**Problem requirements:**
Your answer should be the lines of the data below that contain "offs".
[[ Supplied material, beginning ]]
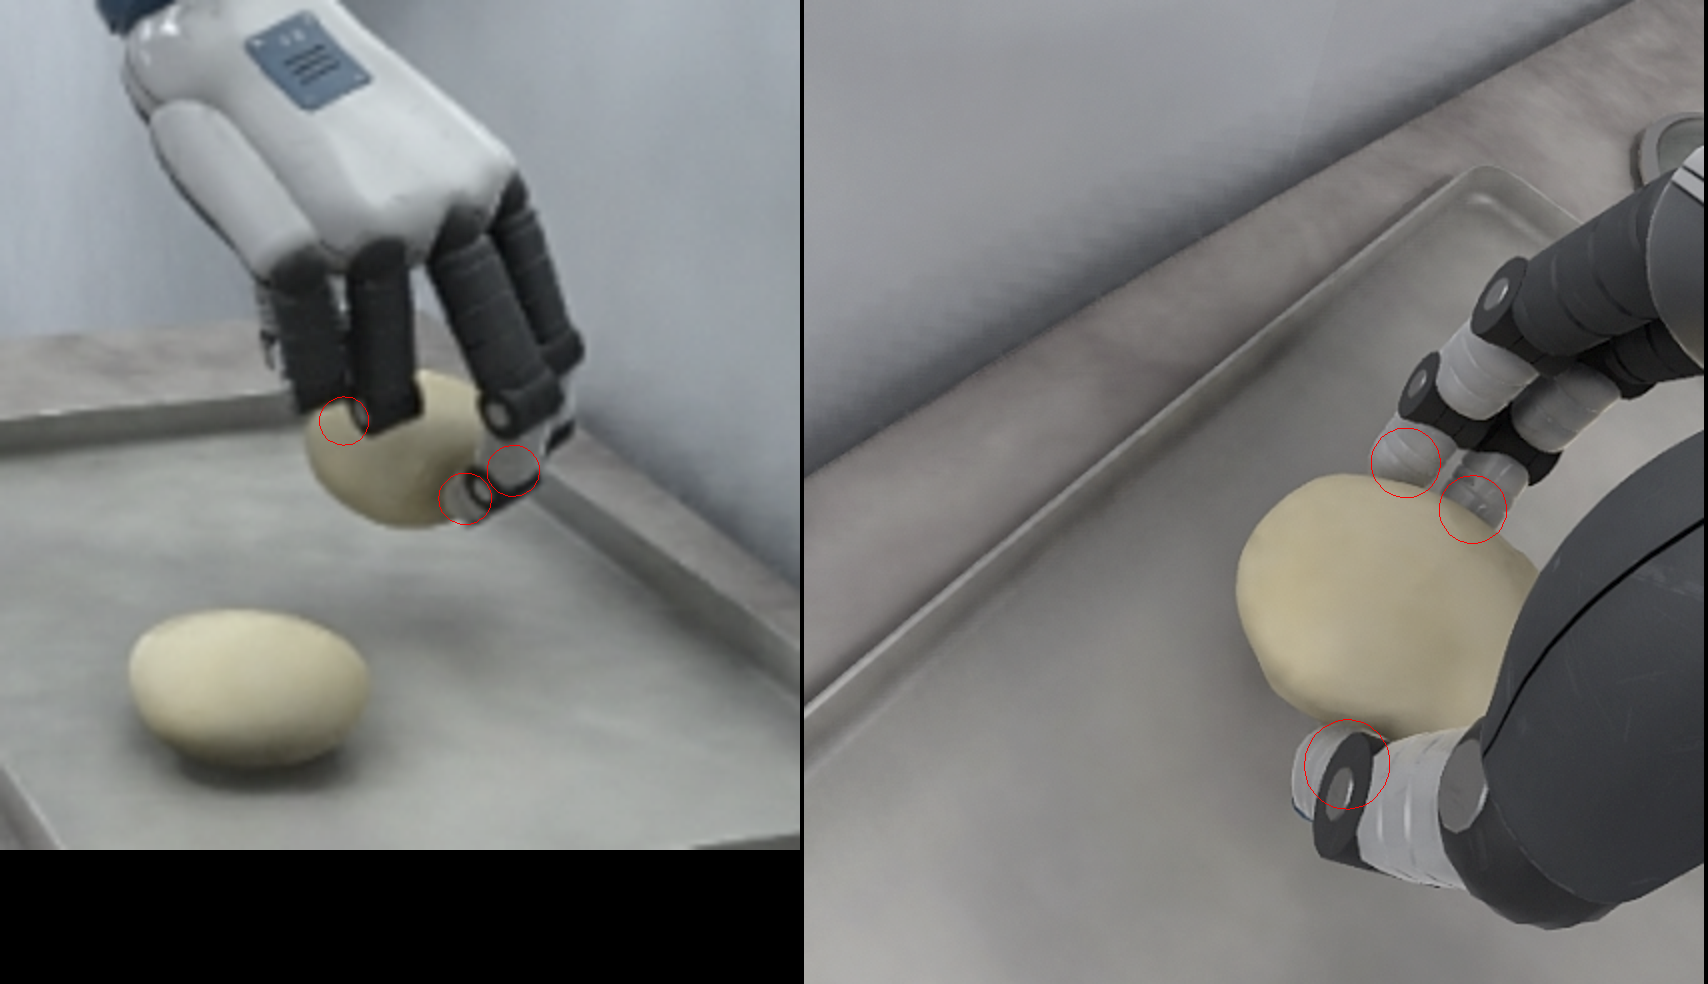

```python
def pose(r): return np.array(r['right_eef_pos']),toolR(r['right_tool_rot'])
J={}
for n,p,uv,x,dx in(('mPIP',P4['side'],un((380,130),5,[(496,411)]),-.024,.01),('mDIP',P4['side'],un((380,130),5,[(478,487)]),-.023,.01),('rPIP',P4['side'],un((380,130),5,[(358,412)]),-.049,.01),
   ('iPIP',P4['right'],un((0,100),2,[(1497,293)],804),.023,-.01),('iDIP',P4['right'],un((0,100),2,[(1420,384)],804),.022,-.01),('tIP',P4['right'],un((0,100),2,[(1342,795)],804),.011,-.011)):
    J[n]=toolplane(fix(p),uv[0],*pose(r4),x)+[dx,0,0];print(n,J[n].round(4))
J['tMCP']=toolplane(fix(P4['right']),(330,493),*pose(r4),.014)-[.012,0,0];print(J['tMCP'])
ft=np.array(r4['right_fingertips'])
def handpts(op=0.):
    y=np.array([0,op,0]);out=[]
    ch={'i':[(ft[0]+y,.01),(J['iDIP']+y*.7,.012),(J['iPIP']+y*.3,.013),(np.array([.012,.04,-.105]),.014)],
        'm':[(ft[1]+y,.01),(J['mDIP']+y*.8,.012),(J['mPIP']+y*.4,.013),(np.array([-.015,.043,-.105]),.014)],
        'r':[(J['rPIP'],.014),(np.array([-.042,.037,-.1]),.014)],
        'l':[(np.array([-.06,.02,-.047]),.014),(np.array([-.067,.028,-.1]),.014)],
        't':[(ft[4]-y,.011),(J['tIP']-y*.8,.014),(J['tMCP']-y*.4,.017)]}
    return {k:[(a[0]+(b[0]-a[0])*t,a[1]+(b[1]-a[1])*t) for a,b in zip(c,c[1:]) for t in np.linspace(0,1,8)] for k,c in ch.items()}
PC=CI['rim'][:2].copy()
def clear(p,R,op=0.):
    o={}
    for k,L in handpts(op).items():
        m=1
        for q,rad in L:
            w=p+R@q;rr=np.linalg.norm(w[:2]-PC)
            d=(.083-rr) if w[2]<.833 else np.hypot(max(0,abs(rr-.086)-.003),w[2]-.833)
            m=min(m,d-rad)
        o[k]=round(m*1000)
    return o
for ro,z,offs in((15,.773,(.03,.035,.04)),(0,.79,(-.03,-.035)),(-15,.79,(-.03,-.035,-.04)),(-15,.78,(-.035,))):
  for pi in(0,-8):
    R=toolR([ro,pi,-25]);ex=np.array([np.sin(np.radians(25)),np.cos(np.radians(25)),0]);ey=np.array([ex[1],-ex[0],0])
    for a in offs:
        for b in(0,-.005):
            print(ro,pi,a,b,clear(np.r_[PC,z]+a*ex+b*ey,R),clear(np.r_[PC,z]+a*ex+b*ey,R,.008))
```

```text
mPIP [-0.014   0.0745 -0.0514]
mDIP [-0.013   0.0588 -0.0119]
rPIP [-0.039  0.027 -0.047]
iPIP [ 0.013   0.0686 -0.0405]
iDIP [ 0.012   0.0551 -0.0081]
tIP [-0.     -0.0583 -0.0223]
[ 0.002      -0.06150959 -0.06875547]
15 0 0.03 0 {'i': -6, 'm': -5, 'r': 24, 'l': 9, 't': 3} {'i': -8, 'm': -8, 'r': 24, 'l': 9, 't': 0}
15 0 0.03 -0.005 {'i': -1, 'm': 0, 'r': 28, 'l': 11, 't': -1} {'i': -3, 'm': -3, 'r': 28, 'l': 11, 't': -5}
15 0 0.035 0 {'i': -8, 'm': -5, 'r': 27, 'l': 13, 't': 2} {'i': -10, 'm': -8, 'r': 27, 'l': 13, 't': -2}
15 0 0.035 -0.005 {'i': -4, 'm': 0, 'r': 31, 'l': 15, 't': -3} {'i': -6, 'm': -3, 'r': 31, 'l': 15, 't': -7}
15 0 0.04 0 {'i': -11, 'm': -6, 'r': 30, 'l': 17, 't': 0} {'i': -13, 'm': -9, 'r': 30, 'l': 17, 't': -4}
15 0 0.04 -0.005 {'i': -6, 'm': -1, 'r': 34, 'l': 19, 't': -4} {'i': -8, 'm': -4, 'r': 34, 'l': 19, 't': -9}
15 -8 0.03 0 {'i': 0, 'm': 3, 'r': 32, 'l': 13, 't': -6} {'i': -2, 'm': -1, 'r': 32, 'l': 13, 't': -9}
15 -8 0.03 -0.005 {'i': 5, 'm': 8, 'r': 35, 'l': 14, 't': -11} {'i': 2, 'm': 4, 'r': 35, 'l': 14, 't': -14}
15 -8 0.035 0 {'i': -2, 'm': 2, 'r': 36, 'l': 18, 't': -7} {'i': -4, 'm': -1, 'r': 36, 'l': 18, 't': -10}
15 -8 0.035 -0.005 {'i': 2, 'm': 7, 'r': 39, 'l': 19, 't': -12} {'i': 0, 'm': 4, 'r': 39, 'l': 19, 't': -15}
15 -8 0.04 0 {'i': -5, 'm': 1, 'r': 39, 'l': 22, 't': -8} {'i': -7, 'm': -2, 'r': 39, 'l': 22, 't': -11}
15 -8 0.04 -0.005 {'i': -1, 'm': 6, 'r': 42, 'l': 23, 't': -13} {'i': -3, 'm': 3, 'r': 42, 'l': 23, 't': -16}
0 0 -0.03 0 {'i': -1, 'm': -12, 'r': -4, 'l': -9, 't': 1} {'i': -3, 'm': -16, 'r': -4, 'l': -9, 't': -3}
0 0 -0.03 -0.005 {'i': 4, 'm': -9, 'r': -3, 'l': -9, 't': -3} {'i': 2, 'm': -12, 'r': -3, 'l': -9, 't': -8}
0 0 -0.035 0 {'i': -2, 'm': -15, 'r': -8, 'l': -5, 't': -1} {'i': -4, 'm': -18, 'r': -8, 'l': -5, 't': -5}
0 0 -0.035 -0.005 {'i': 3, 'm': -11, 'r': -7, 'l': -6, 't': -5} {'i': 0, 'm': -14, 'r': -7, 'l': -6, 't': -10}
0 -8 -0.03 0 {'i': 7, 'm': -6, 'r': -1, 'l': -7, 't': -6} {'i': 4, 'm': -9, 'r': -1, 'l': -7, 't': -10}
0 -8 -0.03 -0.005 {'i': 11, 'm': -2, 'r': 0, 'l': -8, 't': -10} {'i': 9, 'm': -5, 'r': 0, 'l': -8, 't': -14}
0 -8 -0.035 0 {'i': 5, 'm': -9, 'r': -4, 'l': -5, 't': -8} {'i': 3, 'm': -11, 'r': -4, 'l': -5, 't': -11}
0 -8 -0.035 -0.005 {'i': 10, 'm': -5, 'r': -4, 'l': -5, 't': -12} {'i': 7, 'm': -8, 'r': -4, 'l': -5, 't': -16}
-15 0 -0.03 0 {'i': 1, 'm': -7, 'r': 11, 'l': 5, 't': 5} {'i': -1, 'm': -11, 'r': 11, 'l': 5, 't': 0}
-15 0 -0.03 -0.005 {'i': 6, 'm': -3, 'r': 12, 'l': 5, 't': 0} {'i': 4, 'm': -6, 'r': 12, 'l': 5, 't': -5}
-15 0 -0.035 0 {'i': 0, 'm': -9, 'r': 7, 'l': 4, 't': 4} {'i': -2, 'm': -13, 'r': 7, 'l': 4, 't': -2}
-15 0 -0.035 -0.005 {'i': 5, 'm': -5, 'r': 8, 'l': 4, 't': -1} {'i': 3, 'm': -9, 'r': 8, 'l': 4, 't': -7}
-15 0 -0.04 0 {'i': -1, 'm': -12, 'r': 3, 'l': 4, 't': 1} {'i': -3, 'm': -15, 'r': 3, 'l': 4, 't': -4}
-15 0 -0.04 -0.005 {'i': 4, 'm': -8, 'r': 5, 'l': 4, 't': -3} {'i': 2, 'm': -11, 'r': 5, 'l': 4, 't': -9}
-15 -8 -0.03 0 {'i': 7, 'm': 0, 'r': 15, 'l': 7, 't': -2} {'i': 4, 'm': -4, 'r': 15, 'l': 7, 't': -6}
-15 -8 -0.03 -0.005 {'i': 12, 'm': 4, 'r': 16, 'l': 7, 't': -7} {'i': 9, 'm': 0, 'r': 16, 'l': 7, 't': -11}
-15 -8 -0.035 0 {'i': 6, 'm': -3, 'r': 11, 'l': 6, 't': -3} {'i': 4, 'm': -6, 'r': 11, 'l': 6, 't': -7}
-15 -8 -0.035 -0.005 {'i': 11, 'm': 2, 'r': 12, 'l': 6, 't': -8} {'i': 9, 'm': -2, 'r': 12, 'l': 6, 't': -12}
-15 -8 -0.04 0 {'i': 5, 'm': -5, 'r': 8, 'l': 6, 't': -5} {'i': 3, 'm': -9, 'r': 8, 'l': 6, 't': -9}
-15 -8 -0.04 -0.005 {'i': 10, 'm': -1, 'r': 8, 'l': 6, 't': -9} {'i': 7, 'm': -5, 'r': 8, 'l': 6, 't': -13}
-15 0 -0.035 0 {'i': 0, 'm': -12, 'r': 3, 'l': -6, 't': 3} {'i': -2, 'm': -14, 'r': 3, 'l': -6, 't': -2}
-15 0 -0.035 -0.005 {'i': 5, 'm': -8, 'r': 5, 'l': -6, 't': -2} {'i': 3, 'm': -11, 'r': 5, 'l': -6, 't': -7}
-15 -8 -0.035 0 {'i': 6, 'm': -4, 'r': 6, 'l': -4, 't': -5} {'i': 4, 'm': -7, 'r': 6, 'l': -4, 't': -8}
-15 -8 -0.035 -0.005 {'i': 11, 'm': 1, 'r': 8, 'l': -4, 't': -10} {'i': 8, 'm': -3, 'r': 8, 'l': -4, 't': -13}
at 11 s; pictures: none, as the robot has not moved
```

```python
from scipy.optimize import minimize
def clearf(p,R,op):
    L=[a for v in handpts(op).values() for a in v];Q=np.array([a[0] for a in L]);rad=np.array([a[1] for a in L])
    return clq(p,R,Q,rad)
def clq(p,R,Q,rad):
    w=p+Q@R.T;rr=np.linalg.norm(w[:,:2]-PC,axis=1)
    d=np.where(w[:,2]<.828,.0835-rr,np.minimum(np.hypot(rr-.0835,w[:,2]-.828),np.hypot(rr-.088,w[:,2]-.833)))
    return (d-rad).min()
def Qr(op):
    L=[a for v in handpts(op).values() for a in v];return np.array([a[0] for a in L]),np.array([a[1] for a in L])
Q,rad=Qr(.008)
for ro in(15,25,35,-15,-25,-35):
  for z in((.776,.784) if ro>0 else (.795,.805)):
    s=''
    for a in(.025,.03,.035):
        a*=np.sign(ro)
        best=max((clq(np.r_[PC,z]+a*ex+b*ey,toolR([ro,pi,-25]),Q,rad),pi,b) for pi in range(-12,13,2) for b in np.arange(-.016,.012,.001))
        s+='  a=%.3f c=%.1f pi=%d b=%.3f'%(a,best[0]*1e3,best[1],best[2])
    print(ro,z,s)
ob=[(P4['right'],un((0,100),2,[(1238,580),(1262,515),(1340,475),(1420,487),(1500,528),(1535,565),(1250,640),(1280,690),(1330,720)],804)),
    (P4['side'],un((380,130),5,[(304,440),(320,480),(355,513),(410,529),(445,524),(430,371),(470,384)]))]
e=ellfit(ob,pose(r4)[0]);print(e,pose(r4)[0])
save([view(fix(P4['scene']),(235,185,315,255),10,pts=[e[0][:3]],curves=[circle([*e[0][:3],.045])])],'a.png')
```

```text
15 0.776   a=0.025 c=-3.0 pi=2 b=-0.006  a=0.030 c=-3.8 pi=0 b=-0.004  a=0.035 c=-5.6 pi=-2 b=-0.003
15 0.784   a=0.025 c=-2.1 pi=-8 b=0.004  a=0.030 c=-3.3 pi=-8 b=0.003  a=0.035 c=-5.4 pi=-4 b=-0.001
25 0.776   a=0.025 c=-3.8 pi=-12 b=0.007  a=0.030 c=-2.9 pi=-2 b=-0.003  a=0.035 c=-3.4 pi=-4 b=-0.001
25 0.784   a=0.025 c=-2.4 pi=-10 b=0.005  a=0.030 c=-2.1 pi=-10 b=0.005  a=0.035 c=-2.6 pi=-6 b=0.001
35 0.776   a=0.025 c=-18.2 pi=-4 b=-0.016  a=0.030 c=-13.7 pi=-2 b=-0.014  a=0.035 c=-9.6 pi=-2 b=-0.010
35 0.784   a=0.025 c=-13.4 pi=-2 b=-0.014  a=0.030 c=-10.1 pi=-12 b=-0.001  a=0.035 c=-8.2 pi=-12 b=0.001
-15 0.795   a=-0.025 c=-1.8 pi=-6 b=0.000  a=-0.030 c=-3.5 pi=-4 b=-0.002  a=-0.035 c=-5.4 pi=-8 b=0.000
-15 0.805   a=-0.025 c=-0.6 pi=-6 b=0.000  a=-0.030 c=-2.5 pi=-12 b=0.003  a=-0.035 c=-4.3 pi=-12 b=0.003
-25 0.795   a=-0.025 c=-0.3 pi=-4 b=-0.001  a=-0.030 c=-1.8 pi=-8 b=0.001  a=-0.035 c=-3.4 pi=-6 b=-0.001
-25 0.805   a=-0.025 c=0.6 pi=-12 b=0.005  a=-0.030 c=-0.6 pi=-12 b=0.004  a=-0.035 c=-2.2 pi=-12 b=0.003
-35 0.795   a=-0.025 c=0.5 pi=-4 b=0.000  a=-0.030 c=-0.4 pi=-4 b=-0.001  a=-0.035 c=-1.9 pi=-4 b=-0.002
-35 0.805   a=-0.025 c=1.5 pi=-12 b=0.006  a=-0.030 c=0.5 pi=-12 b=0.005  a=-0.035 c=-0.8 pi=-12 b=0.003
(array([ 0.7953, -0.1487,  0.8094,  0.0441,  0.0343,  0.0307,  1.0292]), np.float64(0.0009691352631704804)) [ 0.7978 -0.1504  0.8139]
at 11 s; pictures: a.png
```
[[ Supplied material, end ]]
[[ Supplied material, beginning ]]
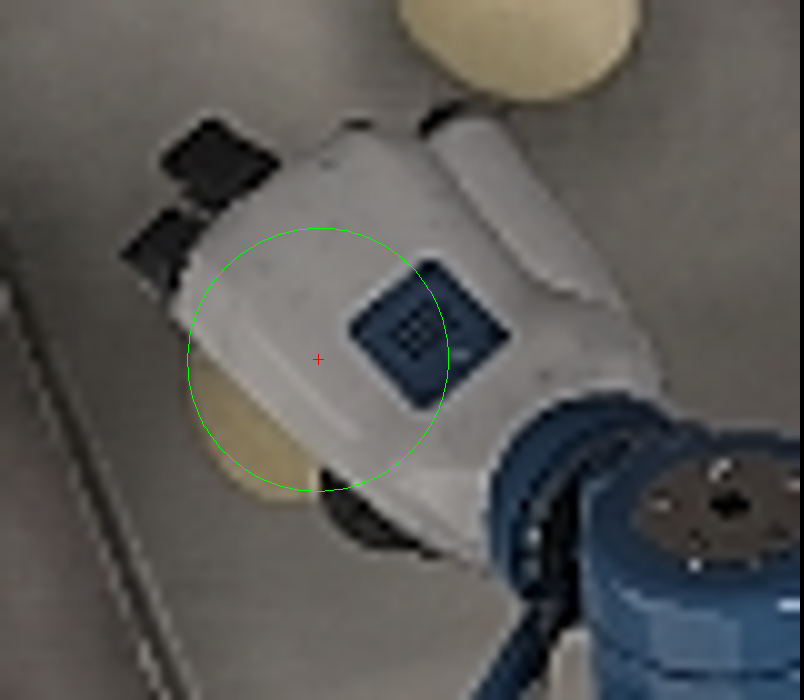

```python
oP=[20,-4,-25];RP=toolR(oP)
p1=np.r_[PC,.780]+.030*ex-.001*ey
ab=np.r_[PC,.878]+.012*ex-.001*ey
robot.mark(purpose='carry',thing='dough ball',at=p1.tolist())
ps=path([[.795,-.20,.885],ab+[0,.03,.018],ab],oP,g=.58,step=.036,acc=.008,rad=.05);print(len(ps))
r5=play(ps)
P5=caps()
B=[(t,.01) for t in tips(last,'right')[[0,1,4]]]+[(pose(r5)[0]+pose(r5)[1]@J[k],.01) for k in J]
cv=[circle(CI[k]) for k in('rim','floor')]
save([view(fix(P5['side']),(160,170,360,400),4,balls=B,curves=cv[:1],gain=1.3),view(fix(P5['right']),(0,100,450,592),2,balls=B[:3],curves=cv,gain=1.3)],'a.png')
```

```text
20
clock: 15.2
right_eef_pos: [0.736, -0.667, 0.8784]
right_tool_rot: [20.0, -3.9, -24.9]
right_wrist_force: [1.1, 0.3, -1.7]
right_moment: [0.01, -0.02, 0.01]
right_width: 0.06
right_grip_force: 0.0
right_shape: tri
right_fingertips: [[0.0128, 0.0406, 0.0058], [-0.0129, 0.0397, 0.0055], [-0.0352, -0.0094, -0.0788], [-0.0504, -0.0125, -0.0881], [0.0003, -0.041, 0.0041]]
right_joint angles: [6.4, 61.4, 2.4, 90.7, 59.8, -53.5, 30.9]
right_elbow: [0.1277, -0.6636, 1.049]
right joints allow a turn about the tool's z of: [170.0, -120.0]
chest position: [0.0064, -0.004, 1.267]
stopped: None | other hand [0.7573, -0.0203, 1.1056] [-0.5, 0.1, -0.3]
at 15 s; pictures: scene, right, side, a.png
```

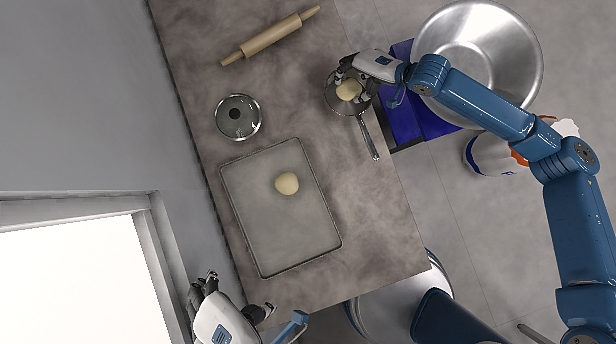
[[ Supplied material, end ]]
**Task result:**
for ro,z,offs in((15,.773,(.03,.035,.04)),(0,.79,(-.03,-.035)),(-15,.79,(-.03,-.035,-.04)),(-15,.78,(-.035,))):
    for a in offs:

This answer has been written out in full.